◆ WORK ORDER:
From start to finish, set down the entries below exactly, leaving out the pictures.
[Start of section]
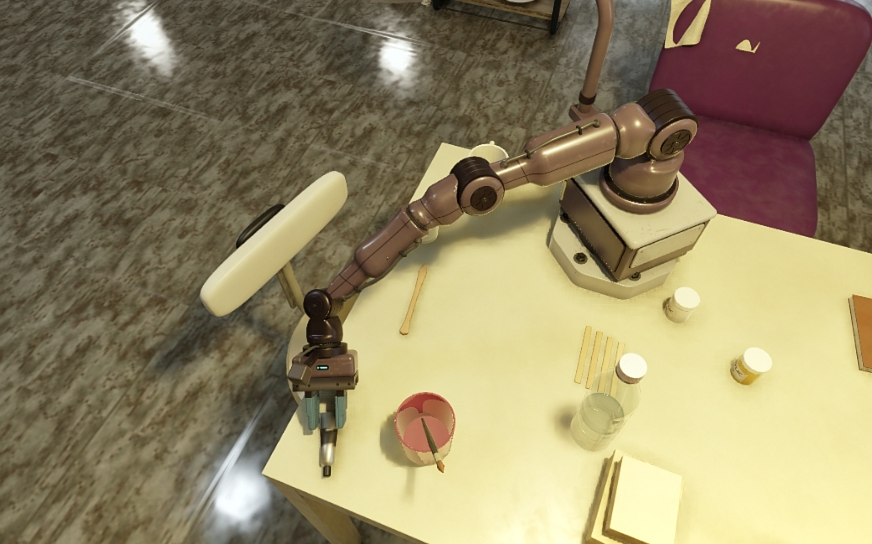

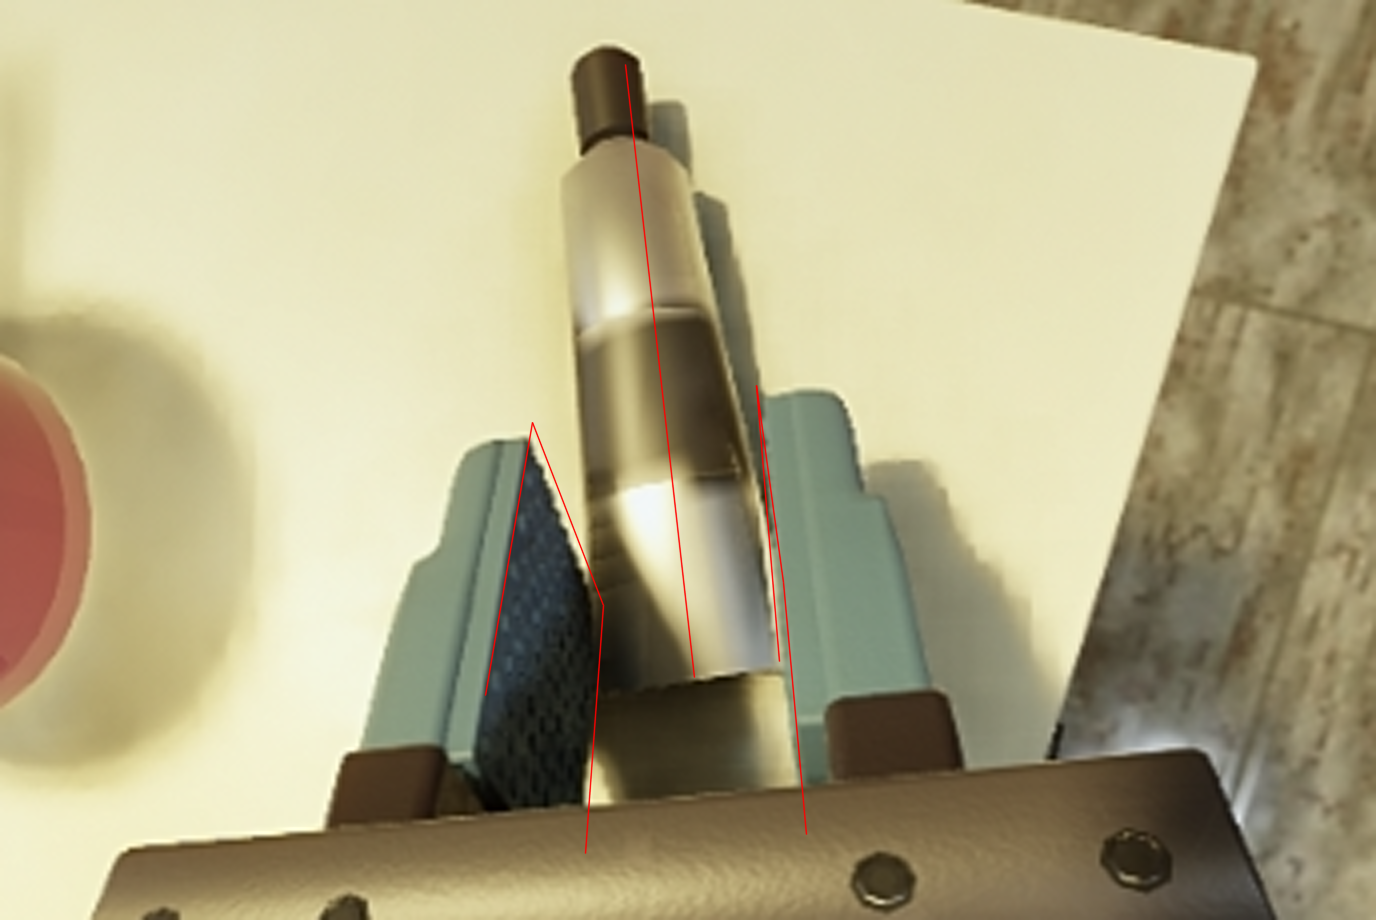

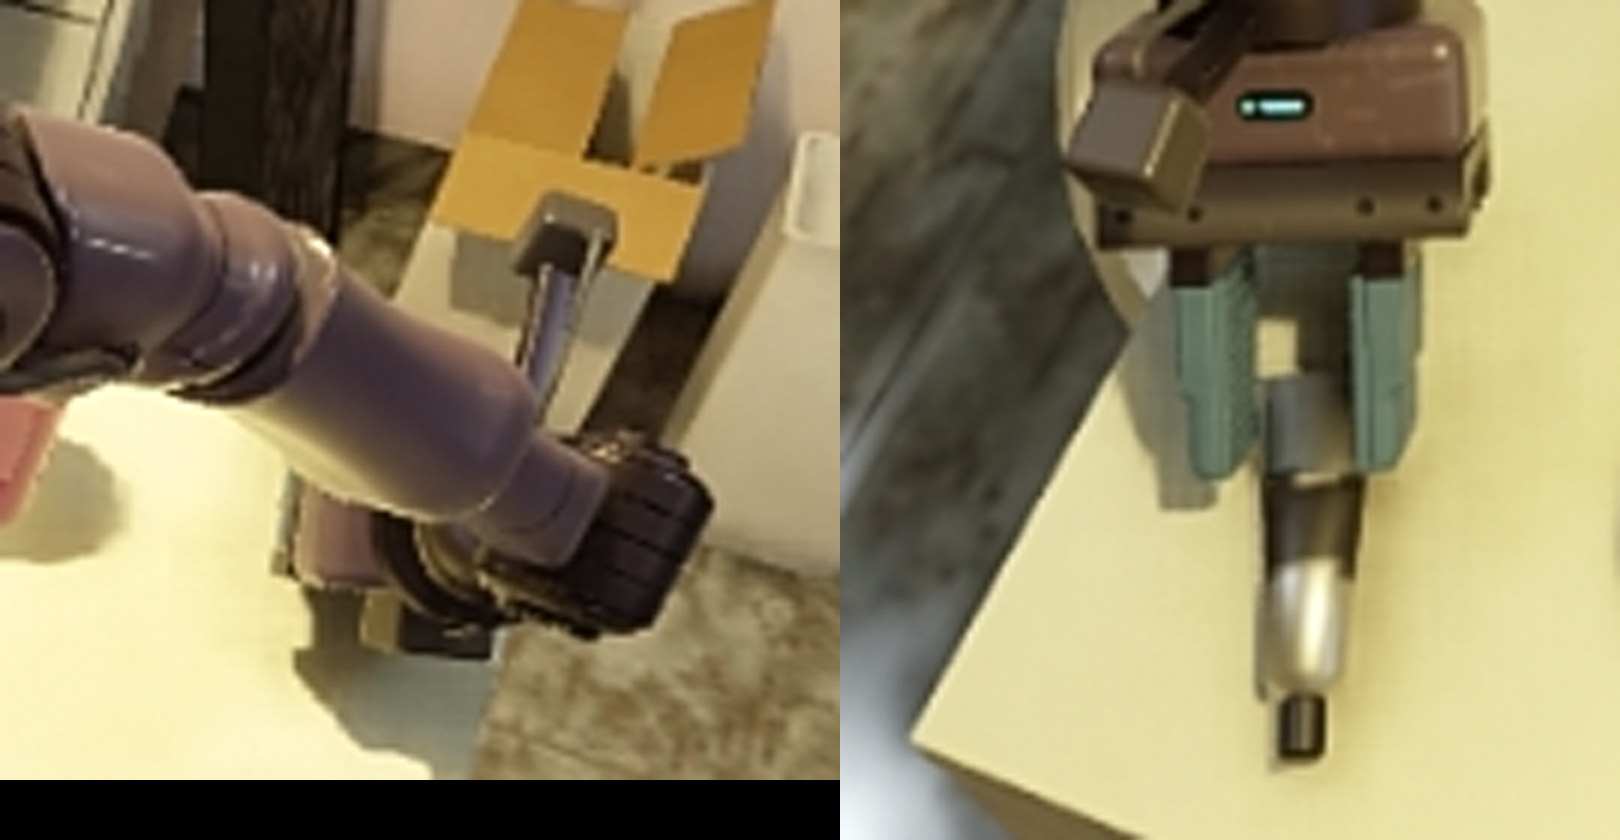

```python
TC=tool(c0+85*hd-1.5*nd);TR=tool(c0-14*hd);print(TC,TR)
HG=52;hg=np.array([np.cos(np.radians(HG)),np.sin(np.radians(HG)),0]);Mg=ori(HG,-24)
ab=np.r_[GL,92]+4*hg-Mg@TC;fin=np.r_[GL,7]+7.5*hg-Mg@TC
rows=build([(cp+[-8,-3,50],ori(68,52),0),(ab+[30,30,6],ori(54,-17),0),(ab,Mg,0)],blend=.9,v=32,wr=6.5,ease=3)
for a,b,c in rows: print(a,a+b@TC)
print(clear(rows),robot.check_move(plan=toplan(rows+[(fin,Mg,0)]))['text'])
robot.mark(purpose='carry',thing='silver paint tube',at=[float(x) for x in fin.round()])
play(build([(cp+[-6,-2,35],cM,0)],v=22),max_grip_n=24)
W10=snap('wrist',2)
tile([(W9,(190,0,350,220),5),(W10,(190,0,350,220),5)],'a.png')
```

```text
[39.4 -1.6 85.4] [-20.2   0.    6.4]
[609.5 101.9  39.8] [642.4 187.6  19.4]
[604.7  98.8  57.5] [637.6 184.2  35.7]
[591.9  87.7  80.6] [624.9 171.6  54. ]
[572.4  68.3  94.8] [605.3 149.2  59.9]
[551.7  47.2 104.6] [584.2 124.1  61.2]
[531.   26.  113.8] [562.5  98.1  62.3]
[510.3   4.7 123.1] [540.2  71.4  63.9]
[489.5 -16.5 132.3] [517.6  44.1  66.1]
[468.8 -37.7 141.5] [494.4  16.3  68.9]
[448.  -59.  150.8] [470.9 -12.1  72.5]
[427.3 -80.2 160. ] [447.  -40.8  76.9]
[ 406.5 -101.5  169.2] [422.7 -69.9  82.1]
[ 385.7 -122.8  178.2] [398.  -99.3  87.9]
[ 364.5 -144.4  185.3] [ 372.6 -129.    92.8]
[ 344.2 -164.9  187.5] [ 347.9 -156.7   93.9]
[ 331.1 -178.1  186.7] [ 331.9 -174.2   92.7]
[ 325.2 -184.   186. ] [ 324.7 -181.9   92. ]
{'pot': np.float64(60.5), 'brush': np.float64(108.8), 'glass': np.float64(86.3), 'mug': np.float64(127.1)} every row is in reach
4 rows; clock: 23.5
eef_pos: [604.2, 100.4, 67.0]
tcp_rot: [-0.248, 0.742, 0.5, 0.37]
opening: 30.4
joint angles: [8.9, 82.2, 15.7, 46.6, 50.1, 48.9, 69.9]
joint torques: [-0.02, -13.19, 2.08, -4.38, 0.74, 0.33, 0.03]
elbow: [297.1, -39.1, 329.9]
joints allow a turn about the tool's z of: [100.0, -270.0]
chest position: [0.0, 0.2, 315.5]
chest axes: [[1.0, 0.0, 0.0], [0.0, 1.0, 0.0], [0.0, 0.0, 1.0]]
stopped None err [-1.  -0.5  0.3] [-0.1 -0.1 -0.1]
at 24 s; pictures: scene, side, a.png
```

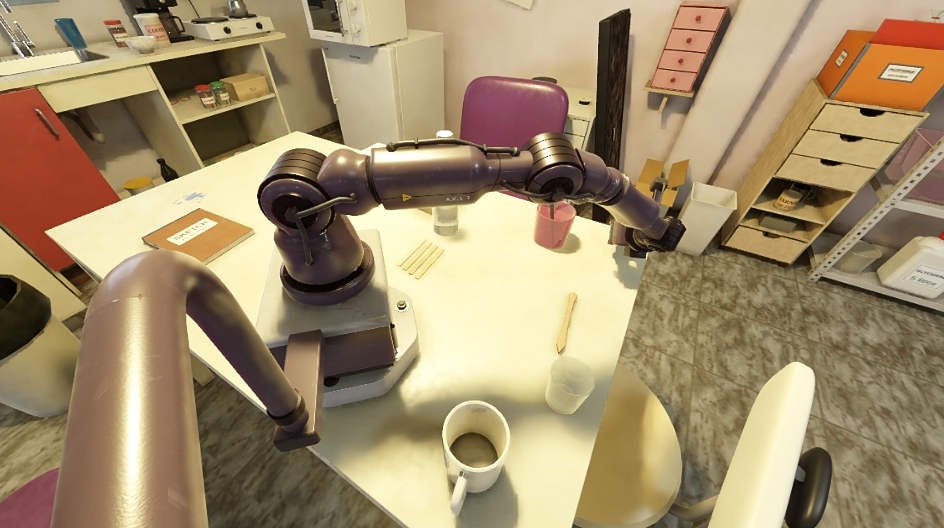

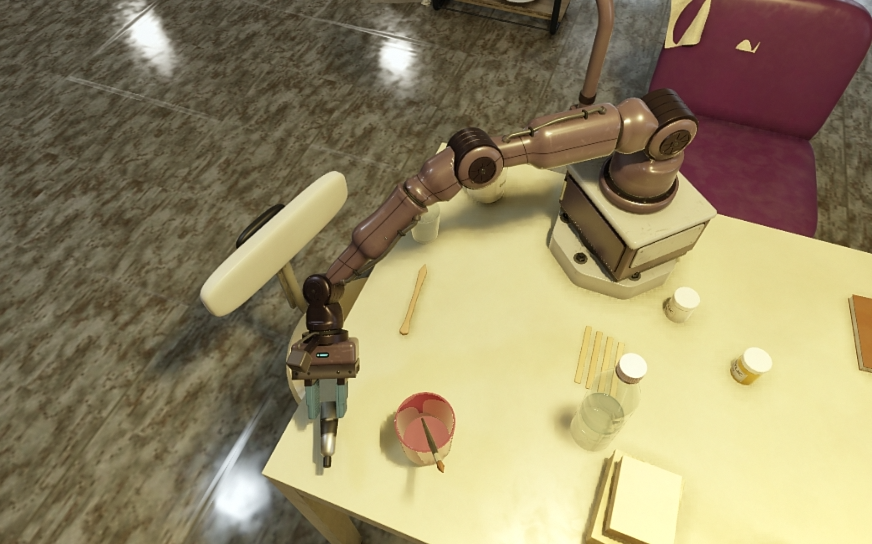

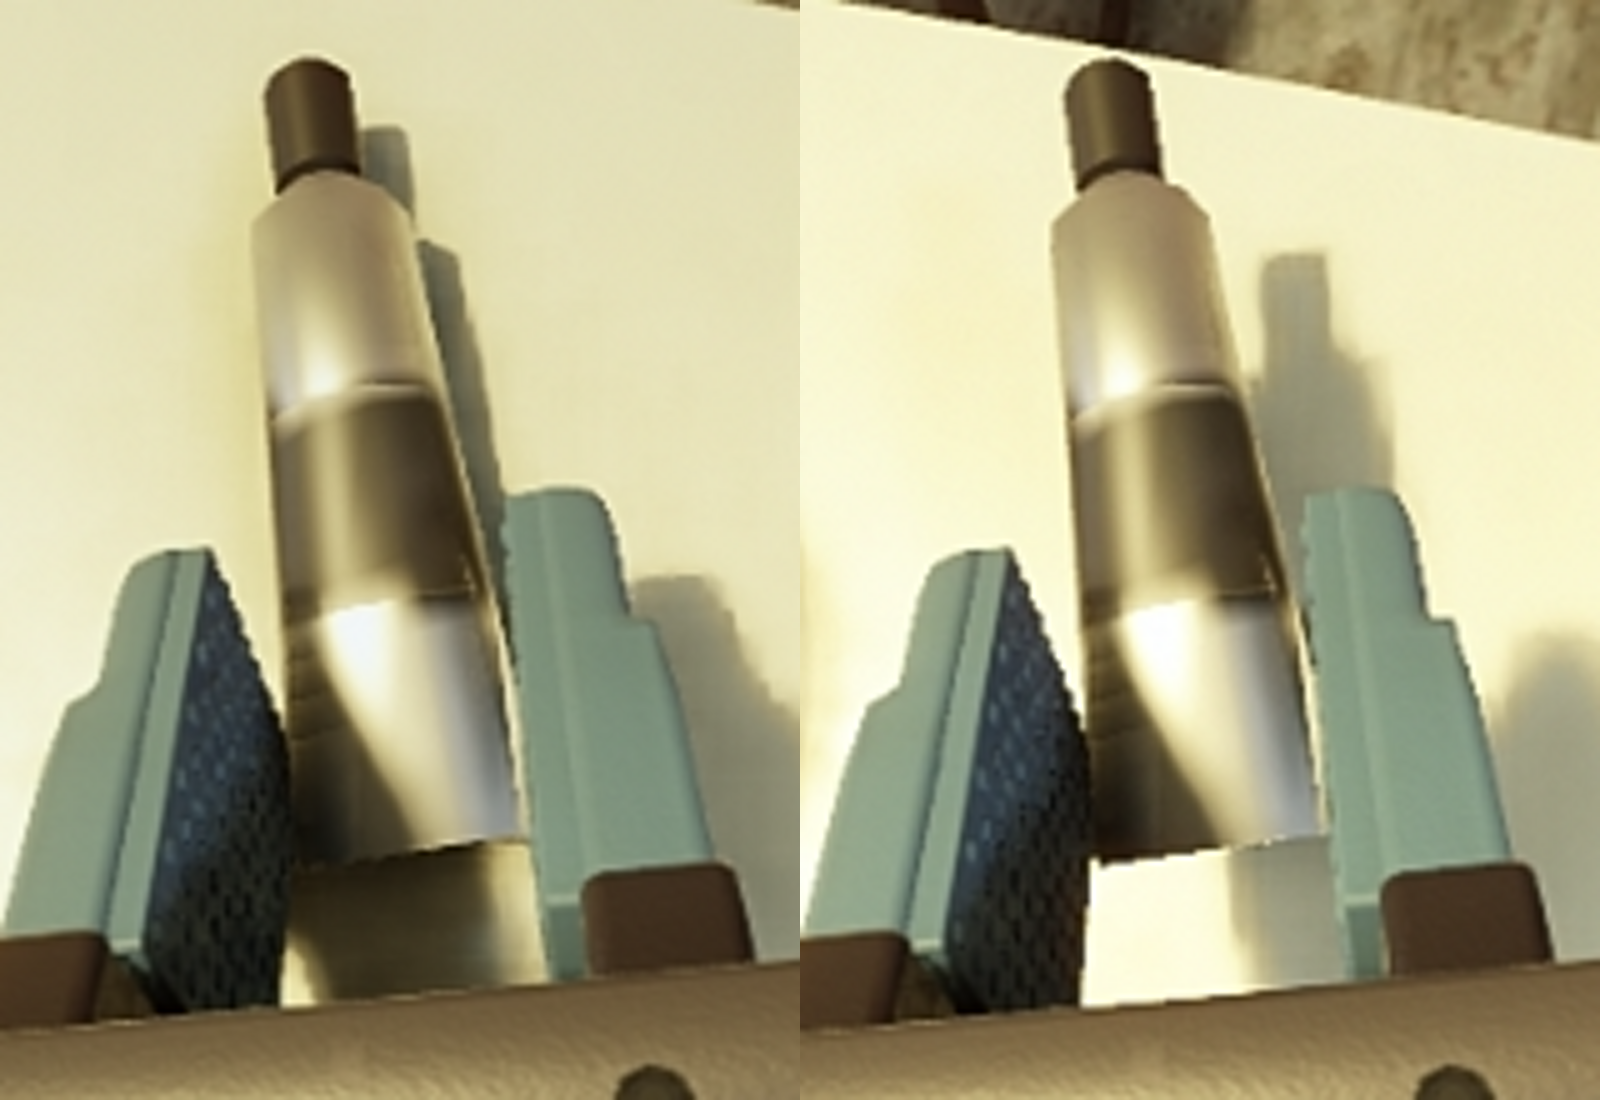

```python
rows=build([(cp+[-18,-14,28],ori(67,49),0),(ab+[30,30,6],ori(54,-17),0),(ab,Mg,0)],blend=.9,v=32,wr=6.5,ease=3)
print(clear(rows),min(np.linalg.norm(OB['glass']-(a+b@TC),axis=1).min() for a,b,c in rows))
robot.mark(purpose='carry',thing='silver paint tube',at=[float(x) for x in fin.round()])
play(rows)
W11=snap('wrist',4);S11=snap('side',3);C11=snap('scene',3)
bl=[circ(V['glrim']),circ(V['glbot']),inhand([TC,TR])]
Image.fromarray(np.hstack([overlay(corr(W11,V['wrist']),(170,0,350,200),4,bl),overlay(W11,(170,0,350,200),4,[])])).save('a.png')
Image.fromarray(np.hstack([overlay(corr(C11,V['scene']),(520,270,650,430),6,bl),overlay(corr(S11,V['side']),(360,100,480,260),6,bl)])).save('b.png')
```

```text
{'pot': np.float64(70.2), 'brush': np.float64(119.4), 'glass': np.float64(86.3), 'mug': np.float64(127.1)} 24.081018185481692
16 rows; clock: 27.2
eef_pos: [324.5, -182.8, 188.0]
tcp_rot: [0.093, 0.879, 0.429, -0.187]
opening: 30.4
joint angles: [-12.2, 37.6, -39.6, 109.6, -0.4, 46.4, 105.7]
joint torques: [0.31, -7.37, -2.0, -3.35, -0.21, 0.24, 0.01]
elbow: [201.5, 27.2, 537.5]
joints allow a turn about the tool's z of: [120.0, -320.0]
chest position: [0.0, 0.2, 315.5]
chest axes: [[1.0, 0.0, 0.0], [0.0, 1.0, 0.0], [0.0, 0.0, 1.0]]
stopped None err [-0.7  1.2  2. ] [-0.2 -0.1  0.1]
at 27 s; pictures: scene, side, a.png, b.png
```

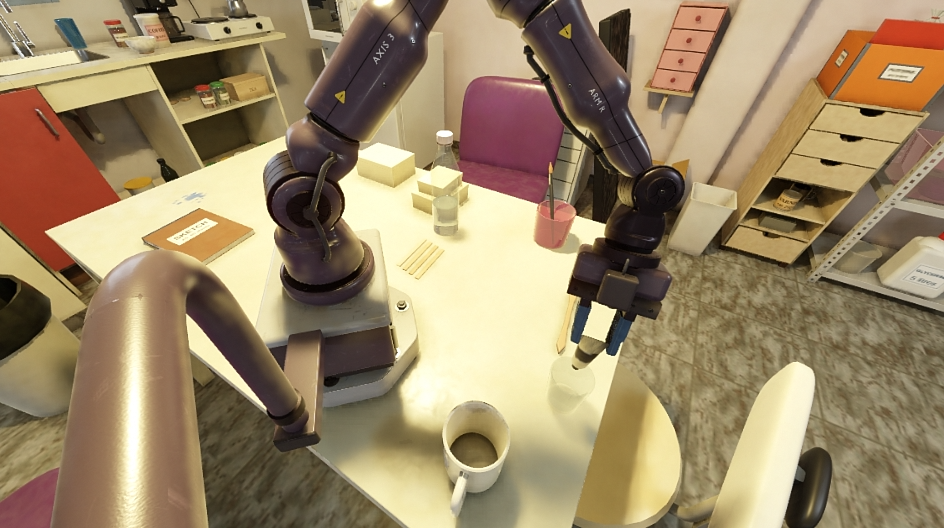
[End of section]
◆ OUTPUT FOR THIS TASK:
```python
TC=tool(c0+85*hd-1.5*nd);TR=tool(c0-14*hd);print(TC,TR)
HG=52;hg=np.array([np.cos(np.radians(HG)),np.sin(np.radians(HG)),0]);Mg=ori(HG,-24)
ab=np.r_[GL,92]+4*hg-Mg@TC;fin=np.r_[GL,7]+7.5*hg-Mg@TC
rows=build([(cp+[-8,-3,50],ori(68,52),0),(ab+[30,30,6],ori(54,-17),0),(ab,Mg,0)],blend=.9,v=32,wr=6.5,ease=3)
for a,b,c in rows: print(a,a+b@TC)
print(clear(rows),robot.check_move(plan=toplan(rows+[(fin,Mg,0)]))['text'])
robot.mark(purpose='carry',thing='silver paint tube',at=[float(x) for x in fin.round()])
play(build([(cp+[-6,-2,35],cM,0)],v=22),max_grip_n=24)
W10=snap('wrist',2)
tile([(W9,(190,0,350,220),5),(W10,(190,0,350,220),5)],'a.png')
```

```text
[39.4 -1.6 85.4] [-20.2   0.    6.4]
[609.5 101.9  39.8] [642.4 187.6  19.4]
[604.7  98.8  57.5] [637.6 184.2  35.7]
[591.9  87.7  80.6] [624.9 171.6  54. ]
[572.4  68.3  94.8] [605.3 149.2  59.9]
[551.7  47.2 104.6] [584.2 124.1  61.2]
[531.   26.  113.8] [562.5  98.1  62.3]
[510.3   4.7 123.1] [540.2  71.4  63.9]
[489.5 -16.5 132.3] [517.6  44.1  66.1]
[468.8 -37.7 141.5] [494.4  16.3  68.9]
[448.  -59.  150.8] [470.9 -12.1  72.5]
[427.3 -80.2 160. ] [447.  -40.8  76.9]
[ 406.5 -101.5  169.2] [422.7 -69.9  82.1]
[ 385.7 -122.8  178.2] [398.  -99.3  87.9]
[ 364.5 -144.4  185.3] [ 372.6 -129.    92.8]
[ 344.2 -164.9  187.5] [ 347.9 -156.7   93.9]
[ 331.1 -178.1  186.7] [ 331.9 -174.2   92.7]
[ 325.2 -184.   186. ] [ 324.7 -181.9   92. ]
{'pot': np.float64(60.5), 'brush': np.float64(108.8), 'glass': np.float64(86.3), 'mug': np.float64(127.1)} every row is in reach
4 rows; clock: 23.5
eef_pos: [604.2, 100.4, 67.0]
tcp_rot: [-0.248, 0.742, 0.5, 0.37]
opening: 30.4
joint angles: [8.9, 82.2, 15.7, 46.6, 50.1, 48.9, 69.9]
joint torques: [-0.02, -13.19, 2.08, -4.38, 0.74, 0.33, 0.03]
elbow: [297.1, -39.1, 329.9]
joints allow a turn about the tool's z of: [100.0, -270.0]
chest position: [0.0, 0.2, 315.5]
chest axes: [[1.0, 0.0, 0.0], [0.0, 1.0, 0.0], [0.0, 0.0, 1.0]]
stopped None err [-1.  -0.5  0.3] [-0.1 -0.1 -0.1]
at 24 s; pictures: scene, side, a.png
```




```python
rows=build([(cp+[-18,-14,28],ori(67,49),0),(ab+[30,30,6],ori(54,-17),0),(ab,Mg,0)],blend=.9,v=32,wr=6.5,ease=3)
print(clear(rows),min(np.linalg.norm(OB['glass']-(a+b@TC),axis=1).min() for a,b,c in rows))
robot.mark(purpose='carry',thing='silver paint tube',at=[float(x) for x in fin.round()])
play(rows)
W11=snap('wrist',4);S11=snap('side',3);C11=snap('scene',3)
bl=[circ(V['glrim']),circ(V['glbot']),inhand([TC,TR])]
Image.fromarray(np.hstack([overlay(corr(W11,V['wrist']),(170,0,350,200),4,bl),overlay(W11,(170,0,350,200),4,[])])).save('a.png')
Image.fromarray(np.hstack([overlay(corr(C11,V['scene']),(520,270,650,430),6,bl),overlay(corr(S11,V['side']),(360,100,480,260),6,bl)])).save('b.png')
```

```text
{'pot': np.float64(70.2), 'brush': np.float64(119.4), 'glass': np.float64(86.3), 'mug': np.float64(127.1)} 24.081018185481692
16 rows; clock: 27.2
eef_pos: [324.5, -182.8, 188.0]
tcp_rot: [0.093, 0.879, 0.429, -0.187]
opening: 30.4
joint angles: [-12.2, 37.6, -39.6, 109.6, -0.4, 46.4, 105.7]
joint torques: [0.31, -7.37, -2.0, -3.35, -0.21, 0.24, 0.01]
elbow: [201.5, 27.2, 537.5]
joints allow a turn about the tool's z of: [120.0, -320.0]
chest position: [0.0, 0.2, 315.5]
chest axes: [[1.0, 0.0, 0.0], [0.0, 1.0, 0.0], [0.0, 0.0, 1.0]]
stopped None err [-0.7  1.2  2. ] [-0.2 -0.1  0.1]
at 27 s; pictures: scene, side, a.png, b.png
```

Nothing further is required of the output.